Воспрянув духом, Дойл сразу же принялся работать с удвоенной энергией. Он за несколько дней написал «Паразита» и сразу взялся за новый, как сказали бы нынче, проект: серию рассказов о бригадире Жераре, человеке, «которого искушал маршал Бертье, который был впереди в отчаянной скачке на парижской дороге, удостоился объятий самого императора и ехал с ним в лунную ночь по лесу Фонтенбло» – самую, пожалуй, жизнерадостную вещь из всего, что было им когда-либо создано, и, как многие считают, лучшую.
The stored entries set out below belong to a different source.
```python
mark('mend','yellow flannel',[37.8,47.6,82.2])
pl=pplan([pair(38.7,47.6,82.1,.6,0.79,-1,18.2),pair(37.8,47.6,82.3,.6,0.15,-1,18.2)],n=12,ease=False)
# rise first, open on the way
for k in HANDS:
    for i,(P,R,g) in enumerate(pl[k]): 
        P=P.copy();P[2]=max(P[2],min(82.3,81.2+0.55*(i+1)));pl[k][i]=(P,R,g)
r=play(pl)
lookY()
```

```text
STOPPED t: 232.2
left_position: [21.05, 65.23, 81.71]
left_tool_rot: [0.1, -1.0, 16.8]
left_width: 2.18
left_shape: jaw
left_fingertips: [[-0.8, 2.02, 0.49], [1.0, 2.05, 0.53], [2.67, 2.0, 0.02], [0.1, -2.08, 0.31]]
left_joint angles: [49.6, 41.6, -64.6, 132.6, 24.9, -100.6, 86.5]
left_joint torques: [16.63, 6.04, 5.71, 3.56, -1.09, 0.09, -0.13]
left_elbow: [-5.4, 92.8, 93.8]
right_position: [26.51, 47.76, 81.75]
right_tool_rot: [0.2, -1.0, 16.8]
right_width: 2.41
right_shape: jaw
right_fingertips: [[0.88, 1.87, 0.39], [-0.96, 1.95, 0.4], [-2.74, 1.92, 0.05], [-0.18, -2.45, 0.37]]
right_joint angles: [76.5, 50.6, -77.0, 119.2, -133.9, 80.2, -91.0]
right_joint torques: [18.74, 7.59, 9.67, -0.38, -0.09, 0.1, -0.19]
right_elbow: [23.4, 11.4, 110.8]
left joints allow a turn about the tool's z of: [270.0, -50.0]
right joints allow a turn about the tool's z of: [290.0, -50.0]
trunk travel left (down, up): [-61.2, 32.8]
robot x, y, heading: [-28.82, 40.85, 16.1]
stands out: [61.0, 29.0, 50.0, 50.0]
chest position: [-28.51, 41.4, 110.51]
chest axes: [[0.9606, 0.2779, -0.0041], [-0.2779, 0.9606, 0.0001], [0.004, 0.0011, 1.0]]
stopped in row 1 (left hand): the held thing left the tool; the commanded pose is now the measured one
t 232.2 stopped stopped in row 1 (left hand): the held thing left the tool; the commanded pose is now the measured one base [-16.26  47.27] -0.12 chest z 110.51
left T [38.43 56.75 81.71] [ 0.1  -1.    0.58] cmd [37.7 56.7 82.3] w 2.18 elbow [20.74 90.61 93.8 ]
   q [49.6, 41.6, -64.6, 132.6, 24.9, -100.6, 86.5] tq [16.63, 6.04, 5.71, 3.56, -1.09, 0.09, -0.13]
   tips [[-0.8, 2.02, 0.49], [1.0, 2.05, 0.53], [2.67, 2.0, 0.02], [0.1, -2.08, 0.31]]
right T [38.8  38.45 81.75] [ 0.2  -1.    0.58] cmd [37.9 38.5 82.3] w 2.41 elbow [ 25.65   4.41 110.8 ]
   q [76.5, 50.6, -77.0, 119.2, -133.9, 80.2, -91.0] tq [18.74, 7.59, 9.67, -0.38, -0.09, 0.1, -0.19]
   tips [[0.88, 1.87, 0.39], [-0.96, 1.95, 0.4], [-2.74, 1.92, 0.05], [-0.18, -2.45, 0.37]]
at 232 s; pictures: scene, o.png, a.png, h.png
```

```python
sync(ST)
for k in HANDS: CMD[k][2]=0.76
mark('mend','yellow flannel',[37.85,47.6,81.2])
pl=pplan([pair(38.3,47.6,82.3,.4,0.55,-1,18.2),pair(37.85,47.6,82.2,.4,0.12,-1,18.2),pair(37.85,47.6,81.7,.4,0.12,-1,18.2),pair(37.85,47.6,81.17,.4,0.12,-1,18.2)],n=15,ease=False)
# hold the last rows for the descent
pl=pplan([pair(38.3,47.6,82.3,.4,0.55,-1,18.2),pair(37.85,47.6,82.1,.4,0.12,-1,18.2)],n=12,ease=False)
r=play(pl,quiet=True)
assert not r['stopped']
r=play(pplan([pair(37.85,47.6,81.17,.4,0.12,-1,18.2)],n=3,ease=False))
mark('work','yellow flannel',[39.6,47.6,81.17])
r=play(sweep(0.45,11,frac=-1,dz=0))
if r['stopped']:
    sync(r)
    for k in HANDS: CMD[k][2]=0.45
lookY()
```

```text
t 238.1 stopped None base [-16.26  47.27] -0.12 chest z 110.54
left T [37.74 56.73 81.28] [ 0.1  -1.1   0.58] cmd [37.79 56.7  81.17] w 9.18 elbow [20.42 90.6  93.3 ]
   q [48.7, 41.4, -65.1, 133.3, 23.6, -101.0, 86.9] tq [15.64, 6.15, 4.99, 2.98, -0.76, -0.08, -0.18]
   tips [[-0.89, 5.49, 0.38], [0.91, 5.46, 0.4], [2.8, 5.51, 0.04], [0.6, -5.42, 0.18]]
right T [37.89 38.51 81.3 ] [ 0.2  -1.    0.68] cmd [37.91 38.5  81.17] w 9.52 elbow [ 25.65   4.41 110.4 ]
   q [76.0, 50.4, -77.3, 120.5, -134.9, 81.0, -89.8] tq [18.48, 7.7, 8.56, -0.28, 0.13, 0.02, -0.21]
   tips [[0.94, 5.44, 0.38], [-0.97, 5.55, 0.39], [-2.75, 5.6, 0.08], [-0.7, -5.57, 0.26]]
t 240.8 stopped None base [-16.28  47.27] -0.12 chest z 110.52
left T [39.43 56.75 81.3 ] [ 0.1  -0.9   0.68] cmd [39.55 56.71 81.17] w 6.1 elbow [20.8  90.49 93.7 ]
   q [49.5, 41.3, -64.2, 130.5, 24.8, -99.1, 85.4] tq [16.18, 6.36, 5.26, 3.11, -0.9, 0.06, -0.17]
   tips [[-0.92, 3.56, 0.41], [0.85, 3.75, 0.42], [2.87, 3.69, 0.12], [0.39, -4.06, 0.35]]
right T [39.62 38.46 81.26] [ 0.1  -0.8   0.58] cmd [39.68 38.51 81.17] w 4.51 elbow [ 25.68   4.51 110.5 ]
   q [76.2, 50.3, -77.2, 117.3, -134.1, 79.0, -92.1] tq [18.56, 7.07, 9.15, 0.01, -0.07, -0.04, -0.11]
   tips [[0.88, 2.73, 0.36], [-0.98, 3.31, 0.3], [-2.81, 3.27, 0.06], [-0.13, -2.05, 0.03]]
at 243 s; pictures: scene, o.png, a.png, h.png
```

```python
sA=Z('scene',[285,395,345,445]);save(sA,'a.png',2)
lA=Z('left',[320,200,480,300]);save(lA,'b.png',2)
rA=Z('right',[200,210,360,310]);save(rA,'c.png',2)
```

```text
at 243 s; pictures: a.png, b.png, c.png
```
Сам автор, однако, был о жераровских рассказах столь же невысокого мнения, как и о холмсиане: по его собственным словам, он намеревался «создать стоящую книгу, нарисовать всеобъемлющую картину наполеоновской эпохи и передать ее дух», но его «амбиции оказались выше сил» – и, на счастье читателя, всеобъемлющая картина не нарисовалась, а написалась великолепная книга. «Слушая мои рассказы, вы должны помнить, что перед вами человек, который видел историю, так сказать, изнутри. Я рассказываю о том, что видел своими глазами и слышал своими ушами, так что вы не пытайтесь возражать мне, ссылаясь на какого-нибудь ученого или писателя, написавших исторические книжки или там мемуары», – предупреждает Этьен Жерар, как и Джок Колдер в «Великой тени», сразу надевая на читателя волшебные очки.
Готовясь к работе, Дойл, как всегда, изучил все документальные источники, что были ему доступны; но главным источником послужили уже упоминавшиеся мемуары генерала Марбо, которые Дойл прочел сперва в переводе, затем в подлиннике. (Существовал в наполеоновские времена реальный Этьен Жерар, маршал, а впоследствии премьер-министр Франции, но к нему рассказы Конан Дойла не имеют отношения.)
Приключений в книге Марбо было столько, что и придумывать ничего не нужно; в некоторых рассказах Дойл лишь видоизменил эти приключения. Но он очень сильно изменил тон.
«Я могу сказать без особой похвальбы, что природа отпустила мне немало мужества; я даже добавлю, что бывало время, когда мне нравилось быть в опасности, о чем достаточно, по-моему, свидетельствуют мои тринадцать ранений и некоторые непростые приключения, которые я выполнял»[32]. Это цитата из подлинных мемуаров Марбо.